The campus, after all, is a far more socially accommodating environment, with students busy with others in clubs, sports and other interpersonal activities in the school cafeteria and dorm rooms.
The physical classroom was never designed to provide all of the student’s wishes for social interaction. Classrooms on campus commonly allow only limited one-on-one engagement, with students rarely connecting with their peers, except at moments when classes are open to discussion. In college, I remember often leaving class at the end of a term, never having said a word all semester long to classmates seated right next to me.
During the pandemic, with every other avenue of interchange shut down, remote classrooms were asked to fulfill urgent needs for student personal engagement—a capability they were never meant to deliver. Yearning for human connection during those first COVID days and weeks was painful, but online learning was never going to satisfy it.
Once normal life returned and students could rely on other ways of getting together with friends and classmates, the digital classroom could relinquish its overwhelming social burden. Students can now take classes online without expecting them to be a place not only for learning, but also for socializing.
Pivoting to video
One fascinating recent teaching strategy may have played a decisive role in changing student perceptions—increased use of video instruction. Many remote instructors now step away partially from delivering only Zoom sessions and produce instructional videos as well—as I did when I taught at The New School.
“This is the new normal,” says educational research psychologist Nicole Barbaro at GWU Labs, an affiliate of Western Governors University. “Professors are increasingly using videos to disseminate lectures and other instructional content to their students, and students are now watching hours of recorded videos each week for their courses.”
To my surprise, video—especially as a supplement in remote instruction—turns out to be a boon to greater student learning.

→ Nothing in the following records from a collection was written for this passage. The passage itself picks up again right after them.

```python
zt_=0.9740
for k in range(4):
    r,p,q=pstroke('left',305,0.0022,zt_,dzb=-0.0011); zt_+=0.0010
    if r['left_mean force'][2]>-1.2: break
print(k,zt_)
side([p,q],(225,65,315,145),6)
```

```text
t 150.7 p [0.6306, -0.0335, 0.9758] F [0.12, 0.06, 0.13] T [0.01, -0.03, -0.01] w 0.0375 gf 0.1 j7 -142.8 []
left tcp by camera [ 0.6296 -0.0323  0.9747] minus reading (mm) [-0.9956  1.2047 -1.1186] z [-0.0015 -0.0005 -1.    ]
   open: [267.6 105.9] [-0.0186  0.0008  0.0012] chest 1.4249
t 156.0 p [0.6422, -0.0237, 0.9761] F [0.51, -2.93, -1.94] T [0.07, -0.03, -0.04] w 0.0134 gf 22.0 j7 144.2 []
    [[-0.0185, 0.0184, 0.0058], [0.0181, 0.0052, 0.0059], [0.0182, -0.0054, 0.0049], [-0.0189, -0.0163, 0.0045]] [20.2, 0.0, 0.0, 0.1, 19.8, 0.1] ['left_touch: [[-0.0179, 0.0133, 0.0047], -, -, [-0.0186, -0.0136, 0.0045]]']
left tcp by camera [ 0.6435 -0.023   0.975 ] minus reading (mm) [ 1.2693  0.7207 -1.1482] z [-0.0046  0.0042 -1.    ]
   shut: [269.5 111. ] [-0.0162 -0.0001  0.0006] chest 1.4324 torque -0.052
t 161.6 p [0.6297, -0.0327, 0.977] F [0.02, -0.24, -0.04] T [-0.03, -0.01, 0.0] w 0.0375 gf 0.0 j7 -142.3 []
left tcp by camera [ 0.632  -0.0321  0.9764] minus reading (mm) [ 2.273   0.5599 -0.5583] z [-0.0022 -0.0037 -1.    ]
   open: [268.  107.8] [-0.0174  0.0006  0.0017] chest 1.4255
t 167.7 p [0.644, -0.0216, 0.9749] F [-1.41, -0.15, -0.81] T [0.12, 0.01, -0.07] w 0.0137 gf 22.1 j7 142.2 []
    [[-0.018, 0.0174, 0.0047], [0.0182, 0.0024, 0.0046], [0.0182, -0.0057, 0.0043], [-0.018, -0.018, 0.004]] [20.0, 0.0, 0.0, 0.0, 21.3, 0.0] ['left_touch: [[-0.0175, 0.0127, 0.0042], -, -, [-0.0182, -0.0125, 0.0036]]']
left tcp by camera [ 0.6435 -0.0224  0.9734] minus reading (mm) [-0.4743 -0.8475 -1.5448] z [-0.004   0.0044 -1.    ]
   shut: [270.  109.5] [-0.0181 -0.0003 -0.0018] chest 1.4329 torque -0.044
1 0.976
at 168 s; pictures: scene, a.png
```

A new meta-analysis uncovers the striking finding that when instructional videos supplement in-class instruction, rather than when they replace in-person teaching, students gained the most—results that have clear implications for online instructors. If you are weighing whether to design your digital course with either static text or recorded videos, videos are surely the way to go, advises GMU’s Barbaro.
When I taught online at The New School, a crack team of instructional designers and photographers guided me on how to deliver professional, 7-minute videos, accompanied by graphics, text and other elements. Other videos were TV-style newscast interviews of scholars and practitioners I had invited to offer their expertise on topics covered in my course. In the 6 weeks my online course ran, my Zoom sessions consisted entirely of remote classroom discussions of the videos students watched at home and readings I had assigned. In all those weeks, I never once delivered a real-time lecture.
Over time, with months of practice as the pandemic proceeded, instructors and students learned how to use remote tools. Continuously online, enormous numbers gained proficiency with digital learning software. “The quality of a well-run synchronous, online class can now rival—and in some respects exceed—the quality of the in-person equivalent,” observes John Villasenor at the Brookings Institution.
The good news is that online learning is no longer reviled and resented, but after a rocky tryout in the pandemic, it’s now just another higher ed choice in which students and faculty, after years of digital stress, have largely adapted to it.